По другой бок дороги торчал точно такой же шест, стояли дом, хлев, конюшня и… Короче, все, что полагается.

Оттуда тоже поспешал корчмарь, вытирая на бегу руки передником. Видно, прямо от кухонных забот оторвался.

Гостеприимные хозяева достигли телеги почти одновременно. Правый, худой и сутулый, с изрытым рябинами лицом, кинулся сразу к стремени пана Тишило:

– Я – Андрух, пан рыцарь. Андрух Рябой. Прошу ко мне в корчму. Не пожалеешь!

Второй корчмарь малость промахнулся, шарахнулся в сторону, чтобы не попасть под копыта запряженного в телегу светло-солового конька, поскользнулся на глиняной корочке, покрывшей колею. Упал на колени, ударил кулаком оземь:

– Опять Андрух обошел!

Пан Тишило, добродушно улыбнувшись, бросил ему скойц.

А Ратиш с Баженом уже заводили коней на подворье правой корчмы.

ГЛАВА ДЕВЯТАЯ

КОРЧМА И БРОДЯГА

Внутреннее устройство корчмы Андруха почти не отличалось от такого же заведения на всей протяженности тракта от Быткова к Стрешину и снова на юг, к зареченским королевствам. Закопченные стены – ведь, по обыкновению, сельские дома топились по-черному; под потолком тележное колесо, уставленное плошками с топленым салом; скобленные столы, сбитые из досок. В общем, корчма как корчма. Не хуже и не лучше других.
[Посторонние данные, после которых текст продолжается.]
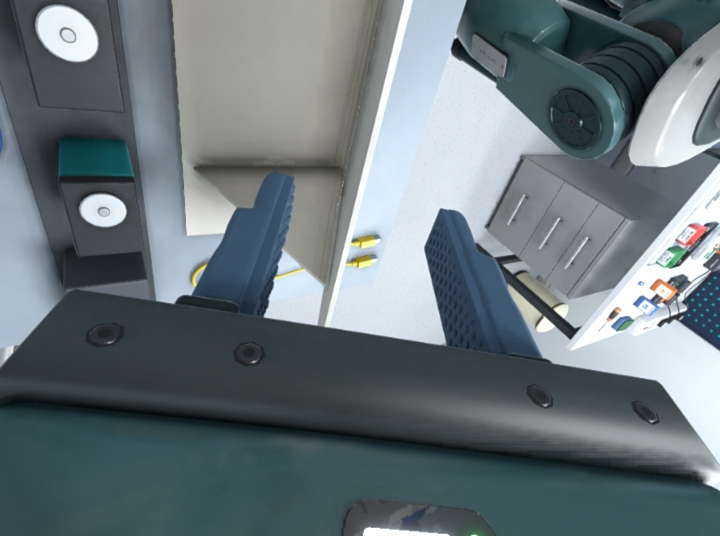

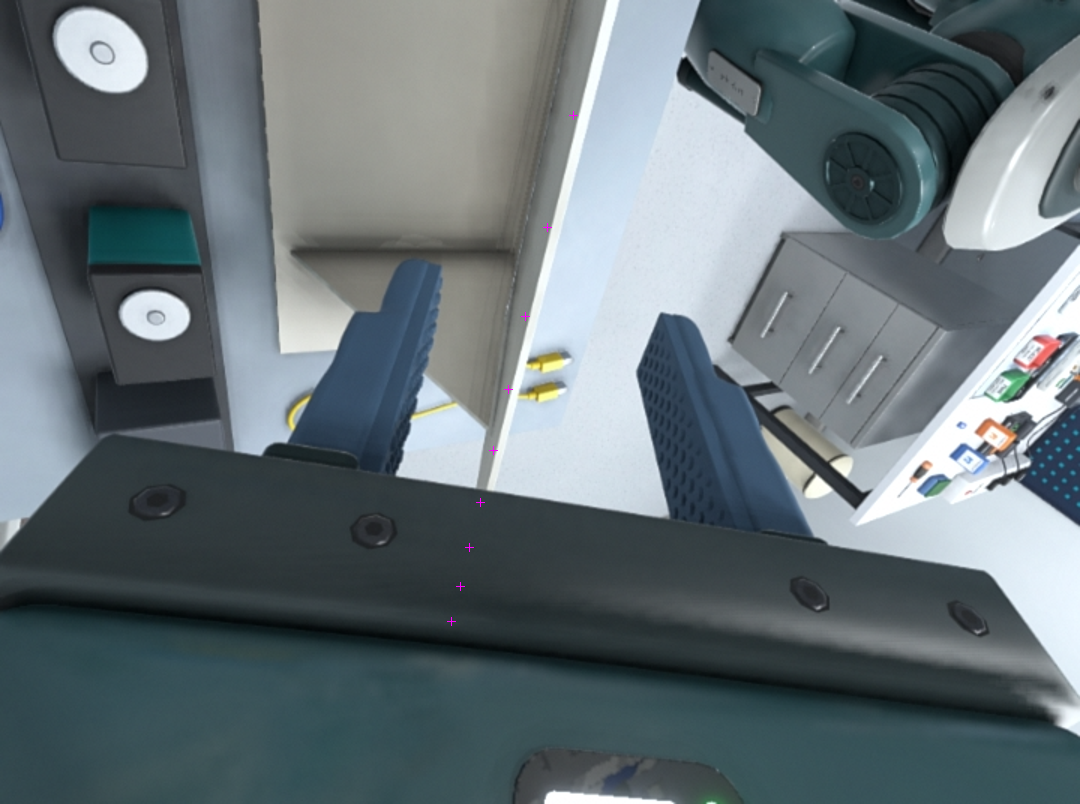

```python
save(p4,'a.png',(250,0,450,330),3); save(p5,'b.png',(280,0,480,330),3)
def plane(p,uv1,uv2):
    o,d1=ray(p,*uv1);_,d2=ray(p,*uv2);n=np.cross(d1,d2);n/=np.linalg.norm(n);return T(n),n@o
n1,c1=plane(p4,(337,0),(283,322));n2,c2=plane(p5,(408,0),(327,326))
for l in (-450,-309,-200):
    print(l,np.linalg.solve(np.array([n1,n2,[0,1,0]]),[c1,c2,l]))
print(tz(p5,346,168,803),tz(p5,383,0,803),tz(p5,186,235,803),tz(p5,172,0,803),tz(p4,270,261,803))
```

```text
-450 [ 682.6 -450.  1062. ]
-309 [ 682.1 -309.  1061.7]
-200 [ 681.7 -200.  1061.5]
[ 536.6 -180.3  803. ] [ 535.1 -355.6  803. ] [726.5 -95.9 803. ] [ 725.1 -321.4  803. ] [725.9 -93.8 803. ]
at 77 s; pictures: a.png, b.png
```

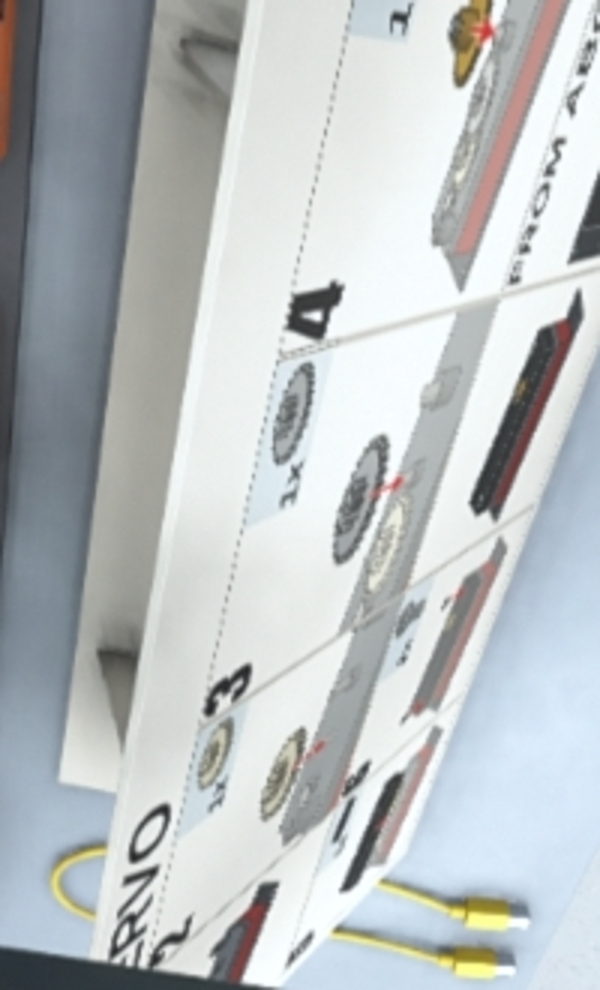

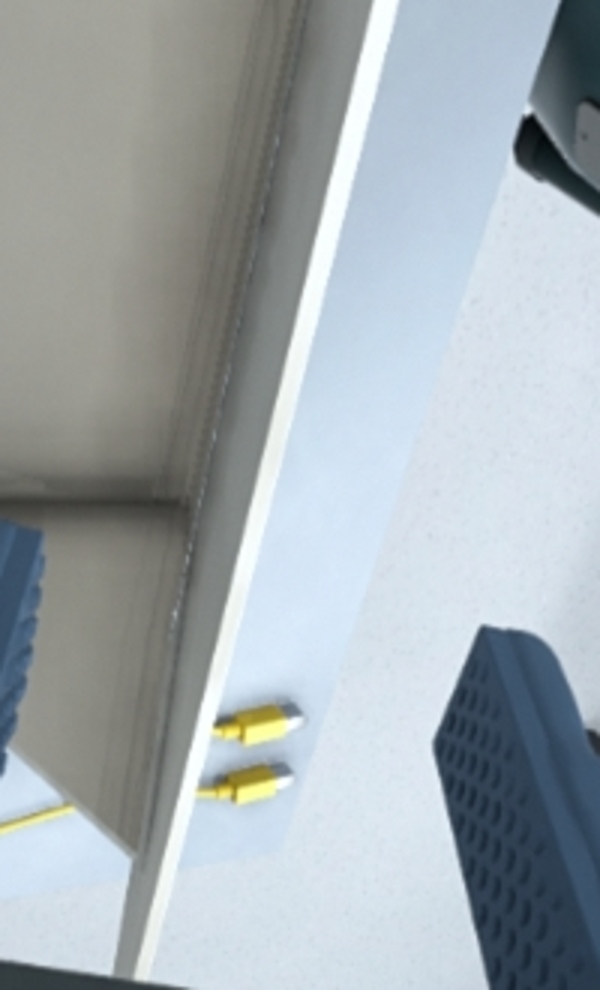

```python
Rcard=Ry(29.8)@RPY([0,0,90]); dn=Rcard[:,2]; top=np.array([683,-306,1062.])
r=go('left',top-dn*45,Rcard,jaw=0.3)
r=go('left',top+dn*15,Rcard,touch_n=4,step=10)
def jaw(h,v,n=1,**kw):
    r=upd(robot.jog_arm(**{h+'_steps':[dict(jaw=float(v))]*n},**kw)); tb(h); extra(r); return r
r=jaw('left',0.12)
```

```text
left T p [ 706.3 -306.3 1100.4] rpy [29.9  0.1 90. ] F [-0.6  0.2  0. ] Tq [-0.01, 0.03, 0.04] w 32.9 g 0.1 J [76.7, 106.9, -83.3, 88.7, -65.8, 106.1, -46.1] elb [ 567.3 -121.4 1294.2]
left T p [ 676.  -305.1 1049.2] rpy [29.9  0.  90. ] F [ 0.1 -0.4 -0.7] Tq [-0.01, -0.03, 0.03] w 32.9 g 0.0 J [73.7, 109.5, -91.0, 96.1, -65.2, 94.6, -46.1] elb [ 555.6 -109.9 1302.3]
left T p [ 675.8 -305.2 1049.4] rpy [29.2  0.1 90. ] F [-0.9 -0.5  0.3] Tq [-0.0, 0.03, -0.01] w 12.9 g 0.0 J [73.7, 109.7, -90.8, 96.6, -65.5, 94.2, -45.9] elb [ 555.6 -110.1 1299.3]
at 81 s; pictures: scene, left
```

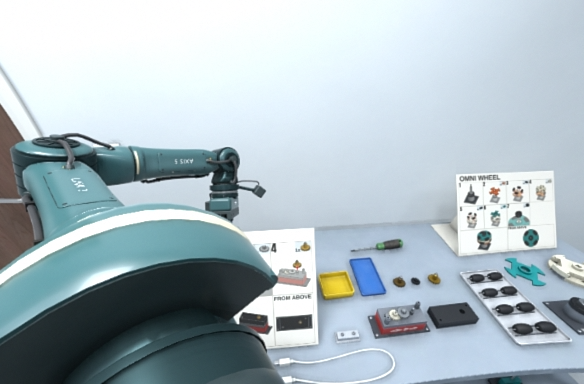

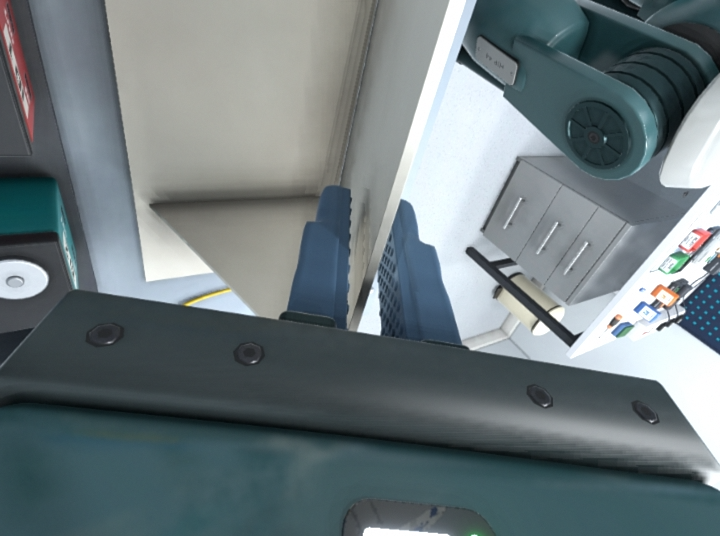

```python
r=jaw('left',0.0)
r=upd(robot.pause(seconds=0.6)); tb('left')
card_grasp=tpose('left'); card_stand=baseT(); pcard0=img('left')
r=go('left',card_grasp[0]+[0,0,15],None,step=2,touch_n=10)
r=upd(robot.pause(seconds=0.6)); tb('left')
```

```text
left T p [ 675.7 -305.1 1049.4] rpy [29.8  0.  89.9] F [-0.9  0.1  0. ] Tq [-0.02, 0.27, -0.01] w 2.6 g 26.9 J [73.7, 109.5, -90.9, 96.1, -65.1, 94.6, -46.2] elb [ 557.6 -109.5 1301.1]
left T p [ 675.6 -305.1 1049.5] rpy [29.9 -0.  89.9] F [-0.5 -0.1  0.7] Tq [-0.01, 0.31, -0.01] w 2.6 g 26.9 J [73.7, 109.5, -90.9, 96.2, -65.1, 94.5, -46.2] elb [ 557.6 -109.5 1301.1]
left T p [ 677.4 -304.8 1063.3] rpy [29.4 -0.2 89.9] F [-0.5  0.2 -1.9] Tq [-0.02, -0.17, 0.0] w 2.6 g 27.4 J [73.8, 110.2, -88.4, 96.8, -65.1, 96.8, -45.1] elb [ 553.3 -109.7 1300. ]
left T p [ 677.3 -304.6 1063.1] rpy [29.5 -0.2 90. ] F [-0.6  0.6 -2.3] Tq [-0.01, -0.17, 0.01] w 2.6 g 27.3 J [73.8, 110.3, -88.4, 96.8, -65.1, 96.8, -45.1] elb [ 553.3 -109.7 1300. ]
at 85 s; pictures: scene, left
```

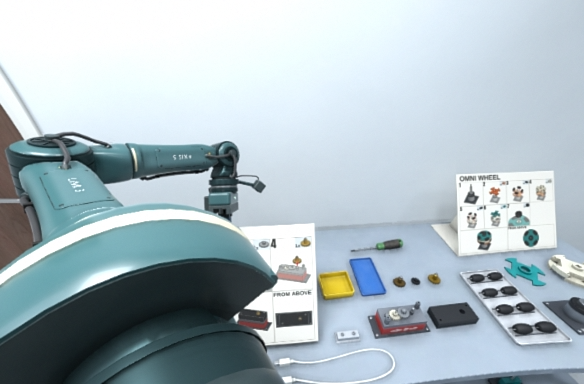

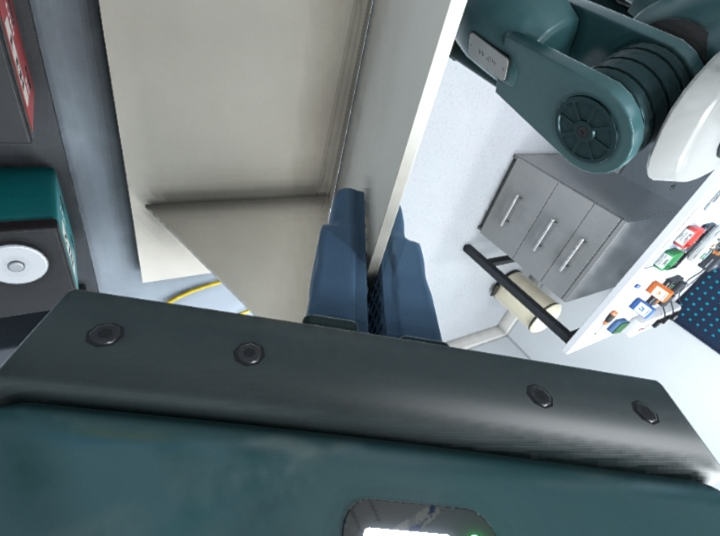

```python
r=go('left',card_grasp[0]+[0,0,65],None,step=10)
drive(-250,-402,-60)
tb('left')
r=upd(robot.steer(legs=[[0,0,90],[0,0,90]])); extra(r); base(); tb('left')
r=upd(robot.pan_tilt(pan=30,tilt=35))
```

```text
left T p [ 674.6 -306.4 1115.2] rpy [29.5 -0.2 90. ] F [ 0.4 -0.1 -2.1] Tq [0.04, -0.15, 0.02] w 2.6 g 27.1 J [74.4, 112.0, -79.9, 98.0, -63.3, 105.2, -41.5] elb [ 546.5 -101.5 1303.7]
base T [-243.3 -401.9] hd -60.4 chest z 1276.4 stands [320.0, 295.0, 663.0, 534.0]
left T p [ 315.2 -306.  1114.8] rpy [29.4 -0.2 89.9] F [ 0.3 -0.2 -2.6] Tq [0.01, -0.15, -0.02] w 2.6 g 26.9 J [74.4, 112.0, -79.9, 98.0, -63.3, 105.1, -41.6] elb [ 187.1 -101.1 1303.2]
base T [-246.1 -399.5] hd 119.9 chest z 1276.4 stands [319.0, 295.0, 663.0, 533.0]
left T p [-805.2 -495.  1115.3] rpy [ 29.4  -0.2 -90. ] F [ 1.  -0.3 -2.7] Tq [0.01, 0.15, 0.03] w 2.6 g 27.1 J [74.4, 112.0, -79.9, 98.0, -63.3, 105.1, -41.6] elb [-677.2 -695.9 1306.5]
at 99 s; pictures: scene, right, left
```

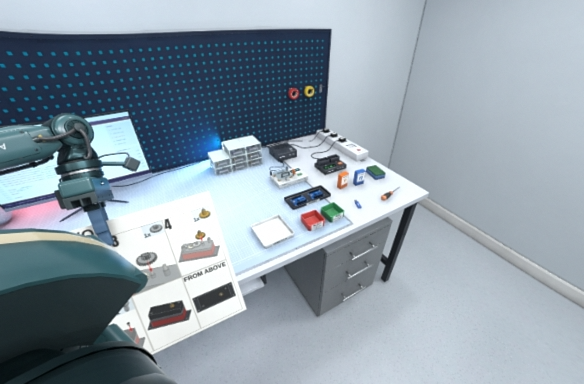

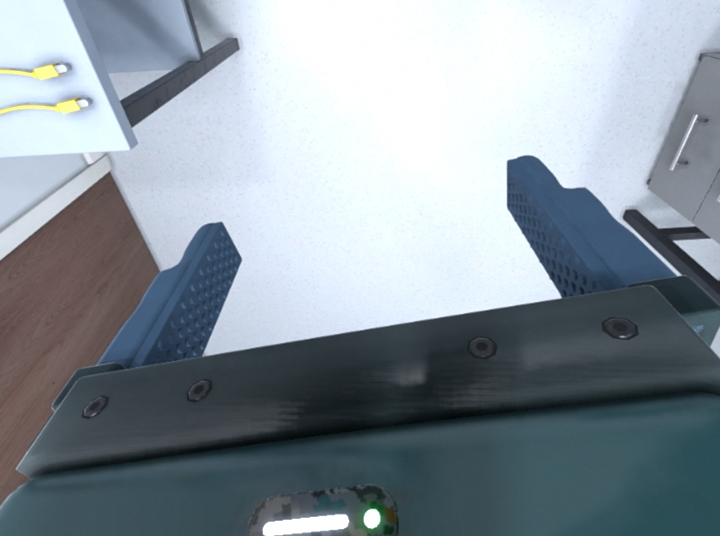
В зале присутствовали грустный худой кметь, молчаливо уткнувшийся носом в кружку с пивом, и двое проезжих купцов, отличающихся от селян более добротной одеждой и сапогами вместо опорок. Судя по стоявшей в теньке телеге, затянутой сверху плотной холстиной, торговцы, как и пропавший Пархим, направлялись в Ошмяны, на турнир. Еще бы! В местном захолустье только на турнире и можно встретить больше десятка человек сразу.

Сутулый Андрух, еще больше сгибаясь, с поклонами завел пана Тишило, Годимира и Олешека в корчму.

– Как я рад, вельможные паны, что вы почтили вниманием меня, убогого. Муками Господа клянусь, не пожалеете…

– Не клянись, сын мой, ибо грех это великий есмь! – сурово провозгласил отец Лукаш, перешагивая порог следом за шпильманом. – Ибо клянущийся прежде всего тешит гордыню свою неумеренную.

Корчмарь склонился так, словно ему по затылку поленом ударили. Забормотал что-то в оправдание.

Иконоборец, истово сотворив знамение, благословил полного раскаяния грешника небрежным жестом и прошагал за единственный пустой стол из трех. Уселся, подобрав полы черного балахона и, сложив руки перед грудью, погрузился в размышления. Или молитву… Это кто как понимает, а спрашивать сурового священнослужителя неловко.

Прочие иконоборцы последовали за предводителем. В общем, вели они себя без малейшей доли стеснения и, похоже, тешили гордыню вовсю. Но кто ж из мирян возьмется вслух осудить монаха? Разве что потом, вечером, за глаза. И то может быть, но не наверняка…

Андрух вздохнул, огляделся по сторонам и принялся сгонять насмерть перепуганного появлением благородных господ кметя. Причем, селянин с перепугу никак не мог уразуметь, чего от него хотят, и только крепче вцеплялся пальцами в глиняную кружку.